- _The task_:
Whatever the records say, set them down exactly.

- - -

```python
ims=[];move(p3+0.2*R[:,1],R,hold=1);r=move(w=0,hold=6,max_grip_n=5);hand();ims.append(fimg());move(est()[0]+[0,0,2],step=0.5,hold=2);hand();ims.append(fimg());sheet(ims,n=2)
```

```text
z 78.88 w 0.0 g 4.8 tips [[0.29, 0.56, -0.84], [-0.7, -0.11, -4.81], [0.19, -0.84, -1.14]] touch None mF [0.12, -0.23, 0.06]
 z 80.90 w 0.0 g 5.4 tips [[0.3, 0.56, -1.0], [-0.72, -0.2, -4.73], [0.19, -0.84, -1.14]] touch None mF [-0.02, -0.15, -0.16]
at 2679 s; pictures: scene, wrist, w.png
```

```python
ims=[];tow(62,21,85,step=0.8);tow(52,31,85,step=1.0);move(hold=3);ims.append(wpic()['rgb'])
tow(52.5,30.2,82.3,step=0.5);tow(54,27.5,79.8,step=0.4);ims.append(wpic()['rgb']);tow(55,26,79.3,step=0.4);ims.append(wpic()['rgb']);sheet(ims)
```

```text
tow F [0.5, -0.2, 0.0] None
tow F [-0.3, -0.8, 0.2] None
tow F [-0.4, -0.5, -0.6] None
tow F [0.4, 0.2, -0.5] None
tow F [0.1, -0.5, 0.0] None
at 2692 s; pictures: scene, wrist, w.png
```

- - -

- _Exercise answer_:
```python
ims=[];move(p3+0.2*R[:,1],R,hold=1);r=move(w=0,hold=6,max_grip_n=5);hand();ims.append(fimg());move(est()[0]+[0,0,2],step=0.5,hold=2);hand();ims.append(fimg());sheet(ims,n=2)
```

```text
z 78.88 w 0.0 g 4.8 tips [[0.29, 0.56, -0.84], [-0.7, -0.11, -4.81], [0.19, -0.84, -1.14]] touch None mF [0.12, -0.23, 0.06]
 z 80.90 w 0.0 g 5.4 tips [[0.3, 0.56, -1.0], [-0.72, -0.2, -4.73], [0.19, -0.84, -1.14]] touch None mF [-0.02, -0.15, -0.16]
at 2679 s; pictures: scene, wrist, w.png
```

```python
ims=[];tow(62,21,85,step=0.8);tow(52,31,85,step=1.0);move(hold=3);ims.append(wpic()['rgb'])
tow(52.5,30.2,82.3,step=0.5);tow(54,27.5,79.8,step=0.4);ims.append(wpic()['rgb']);tow(55,26,79.3,step=0.4);ims.append(wpic()['rgb']);sheet(ims)
```

```text
tow F [0.5, -0.2, 0.0] None
tow F [-0.3, -0.8, 0.2] None
tow F [-0.4, -0.5, -0.6] None
tow F [0.4, 0.2, -0.5] None
tow F [0.1, -0.5, 0.0] None
at 2692 s; pictures: scene, wrist, w.png
```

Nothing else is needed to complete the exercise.